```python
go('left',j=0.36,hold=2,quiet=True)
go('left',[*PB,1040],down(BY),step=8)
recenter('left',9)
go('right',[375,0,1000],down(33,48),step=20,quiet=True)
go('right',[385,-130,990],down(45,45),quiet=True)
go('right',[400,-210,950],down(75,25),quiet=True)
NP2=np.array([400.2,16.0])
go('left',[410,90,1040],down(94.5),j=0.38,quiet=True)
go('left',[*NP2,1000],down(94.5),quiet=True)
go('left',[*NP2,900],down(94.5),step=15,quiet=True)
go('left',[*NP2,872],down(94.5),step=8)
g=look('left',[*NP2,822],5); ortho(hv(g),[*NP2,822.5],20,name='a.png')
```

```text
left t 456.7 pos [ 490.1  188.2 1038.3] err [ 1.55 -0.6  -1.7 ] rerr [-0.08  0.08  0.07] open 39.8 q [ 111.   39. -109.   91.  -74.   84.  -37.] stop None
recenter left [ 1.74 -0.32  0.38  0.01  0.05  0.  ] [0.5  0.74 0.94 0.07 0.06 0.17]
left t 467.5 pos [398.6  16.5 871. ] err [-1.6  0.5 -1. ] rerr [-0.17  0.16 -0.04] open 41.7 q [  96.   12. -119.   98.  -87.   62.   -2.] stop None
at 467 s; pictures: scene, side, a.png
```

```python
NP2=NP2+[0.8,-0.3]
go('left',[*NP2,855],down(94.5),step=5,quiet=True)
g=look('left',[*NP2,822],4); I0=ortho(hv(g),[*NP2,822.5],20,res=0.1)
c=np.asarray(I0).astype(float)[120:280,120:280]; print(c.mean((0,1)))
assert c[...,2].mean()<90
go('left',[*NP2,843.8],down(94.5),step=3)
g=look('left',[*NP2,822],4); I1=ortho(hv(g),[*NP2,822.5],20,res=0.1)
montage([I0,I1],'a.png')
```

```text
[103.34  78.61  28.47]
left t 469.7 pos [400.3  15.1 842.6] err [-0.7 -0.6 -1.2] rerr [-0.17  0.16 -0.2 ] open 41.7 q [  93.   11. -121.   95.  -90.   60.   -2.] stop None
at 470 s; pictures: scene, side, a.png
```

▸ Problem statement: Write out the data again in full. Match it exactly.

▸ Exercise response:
```python
go('left',j=0.36,hold=2,quiet=True)
go('left',[*PB,1040],down(BY),step=8)
recenter('left',9)
go('right',[375,0,1000],down(33,48),step=20,quiet=True)
go('right',[385,-130,990],down(45,45),quiet=True)
go('right',[400,-210,950],down(75,25),quiet=True)
NP2=np.array([400.2,16.0])
go('left',[410,90,1040],down(94.5),j=0.38,quiet=True)
go('left',[*NP2,1000],down(94.5),quiet=True)
go('left',[*NP2,900],down(94.5),step=15,quiet=True)
go('left',[*NP2,872],down(94.5),step=8)
g=look('left',[*NP2,822],5); ortho(hv(g),[*NP2,822.5],20,name='a.png')
```

```text
left t 456.7 pos [ 490.1  188.2 1038.3] err [ 1.55 -0.6  -1.7 ] rerr [-0.08  0.08  0.07] open 39.8 q [ 111.   39. -109.   91.  -74.   84.  -37.] stop None
recenter left [ 1.74 -0.32  0.38  0.01  0.05  0.  ] [0.5  0.74 0.94 0.07 0.06 0.17]
left t 467.5 pos [398.6  16.5 871. ] err [-1.6  0.5 -1. ] rerr [-0.17  0.16 -0.04] open 41.7 q [  96.   12. -119.   98.  -87.   62.   -2.] stop None
at 467 s; pictures: scene, side, a.png
```

```python
NP2=NP2+[0.8,-0.3]
go('left',[*NP2,855],down(94.5),step=5,quiet=True)
g=look('left',[*NP2,822],4); I0=ortho(hv(g),[*NP2,822.5],20,res=0.1)
c=np.asarray(I0).astype(float)[120:280,120:280]; print(c.mean((0,1)))
assert c[...,2].mean()<90
go('left',[*NP2,843.8],down(94.5),step=3)
g=look('left',[*NP2,822],4); I1=ortho(hv(g),[*NP2,822.5],20,res=0.1)
montage([I0,I1],'a.png')
```

```text
[103.34  78.61  28.47]
left t 469.7 pos [400.3  15.1 842.6] err [-0.7 -0.6 -1.2] rerr [-0.17  0.16 -0.2 ] open 41.7 q [  93.   11. -121.   95.  -90.   60.   -2.] stop None
at 470 s; pictures: scene, side, a.png
```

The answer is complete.